Мона, не дожидаясь, пока разговор пойдет на повышенных тонах, выскользнула из-за стола.

– Мона, – догнал ее Архаров, – Мона …Так! В Детский мир я с тобой не поеду, – орал Архаров ровно через 15 минут, – как ты себе это представляешь? Я тебе буду бантики покупать? Тетрадки? Ты в своем уме?

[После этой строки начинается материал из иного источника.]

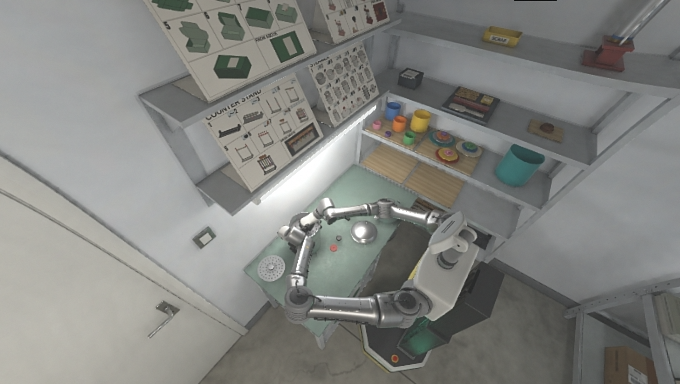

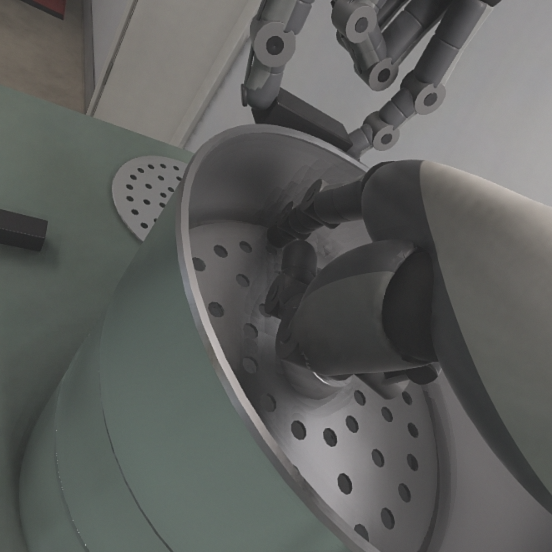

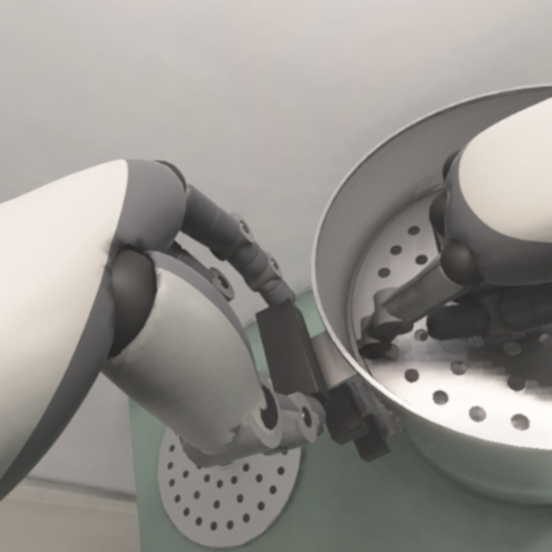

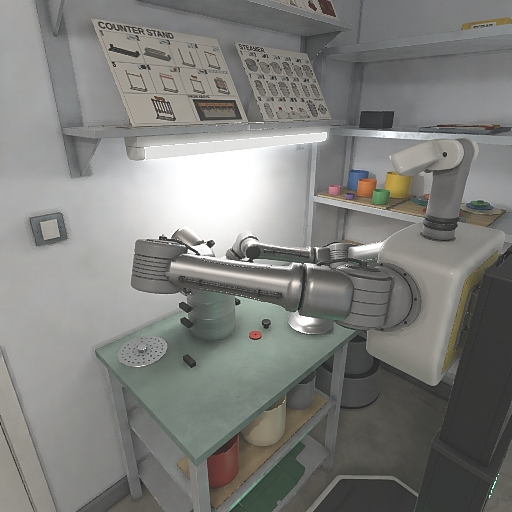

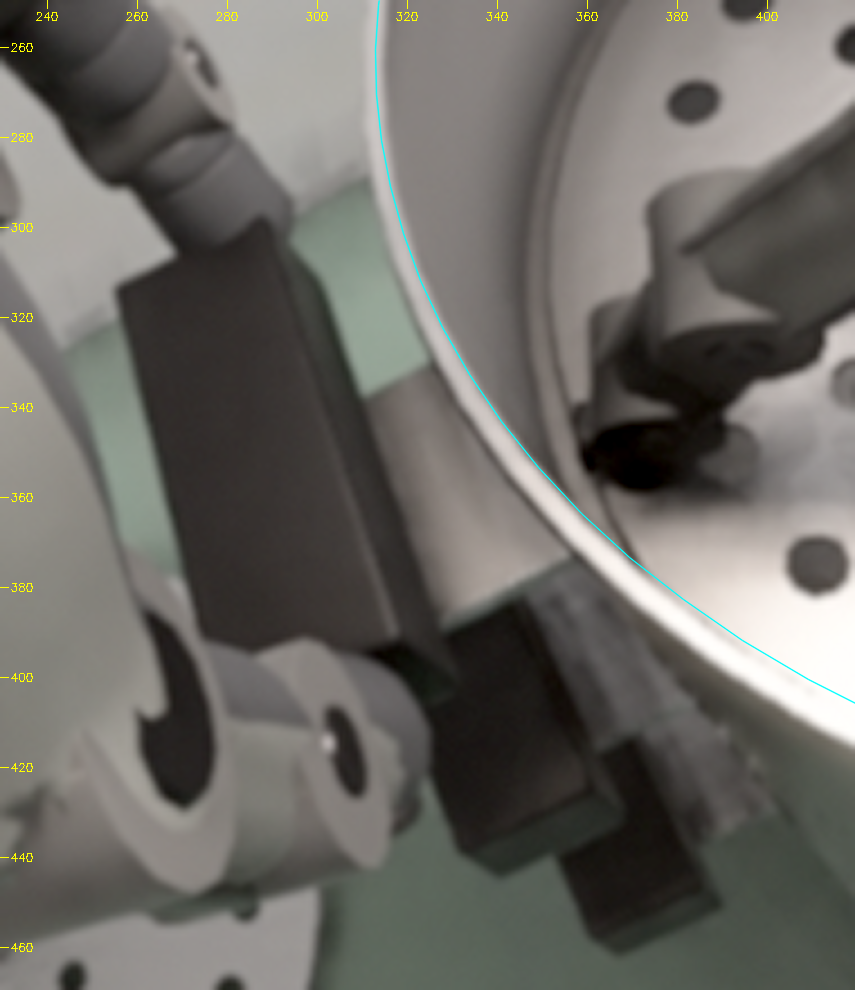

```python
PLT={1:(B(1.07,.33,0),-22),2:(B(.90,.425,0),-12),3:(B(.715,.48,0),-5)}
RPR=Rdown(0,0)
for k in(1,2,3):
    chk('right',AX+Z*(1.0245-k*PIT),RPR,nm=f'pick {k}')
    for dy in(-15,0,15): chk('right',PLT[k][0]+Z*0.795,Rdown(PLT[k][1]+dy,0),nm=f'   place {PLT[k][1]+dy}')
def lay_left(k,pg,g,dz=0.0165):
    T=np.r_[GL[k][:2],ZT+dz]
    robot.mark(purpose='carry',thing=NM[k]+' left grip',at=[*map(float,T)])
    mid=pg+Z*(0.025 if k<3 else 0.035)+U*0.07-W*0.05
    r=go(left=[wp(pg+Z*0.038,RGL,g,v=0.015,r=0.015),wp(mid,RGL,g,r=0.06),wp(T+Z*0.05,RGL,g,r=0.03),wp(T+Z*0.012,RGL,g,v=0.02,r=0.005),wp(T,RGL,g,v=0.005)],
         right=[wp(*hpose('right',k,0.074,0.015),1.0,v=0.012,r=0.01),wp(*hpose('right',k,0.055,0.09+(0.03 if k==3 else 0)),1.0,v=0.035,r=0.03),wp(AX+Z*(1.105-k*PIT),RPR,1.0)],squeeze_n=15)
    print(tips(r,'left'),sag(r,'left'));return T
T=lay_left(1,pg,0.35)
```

– Саш, – Мона хохотала, – Саш! Ну, какие бантики? Ну, мне, правда, нужны тетрадки, я ж в школе еще учусь! Я большая девочка!

– Не поеду. Все, – Архаров сел в машину, – давай к Ревазу махнем, в ресторан? Потом мне на «Госфильм» к Давидяну, так… у нас футбол еще, вот – пока я буду у Давидяна, съездишь за своими бантиками, идет? Такси возьмешь, ясно? – И Мона, не в силах сопротивляться прекрасному августовскому дню и серым Архаровским глазам, открыла дверцу машины.

Глава 2

Кафе со скромной вывеской «Привет» смело можно было бы назвать красивым грузинским именем, скажем, Шаво Мерцхало, – «Черная ласточка». Но… выбор в СССР был скромный. Впрочем, внутри было так хорошо, и так гостеприимен был хозяин Реваз, и так великолепна грузинская кухня, что в это кафе, расположенное рядом с железнодорожной станцией Кулебякино, приезжали те, кого Реваз называл своими друзьями – актеры, художники, врачи, музыканты, – московская интеллигенция, и особо – альпинисты и горнолыжники. На скромных деревянных столах, крытых невзрачной клеенкой, дымилась чахиртма в общепитовских тарелках, а для хорошо выпивших накануне – хаши в глубоких чашах. Зелень! Ах, какая зелень была на столах Реваза! Мог ли вынести нос такое благоухание? Кинза, базилик, тархун, петрушка, цицмати соседствовали с сулугуни и надуги. А бадриджани и лобио подавали такое же, как и в кафе у подножия горы Джвари. Даже те, кто прежде знал лишь шашлык и цыплят табака, открывал у Реваза такие гастрономические изыски, что произносил «сациви» и «хинкали», закатывая глаза и цокая языком. Хачапури у Реваза дышали и таяли даже на тарелке, и мегрельские, и имеритинские – и запивали их «Хванчакорой» и «Мукузани», и шипело «Боржоми» в потных бутылках, и прозрачная чача делала городских московских мужчин настоящими – мужчинами.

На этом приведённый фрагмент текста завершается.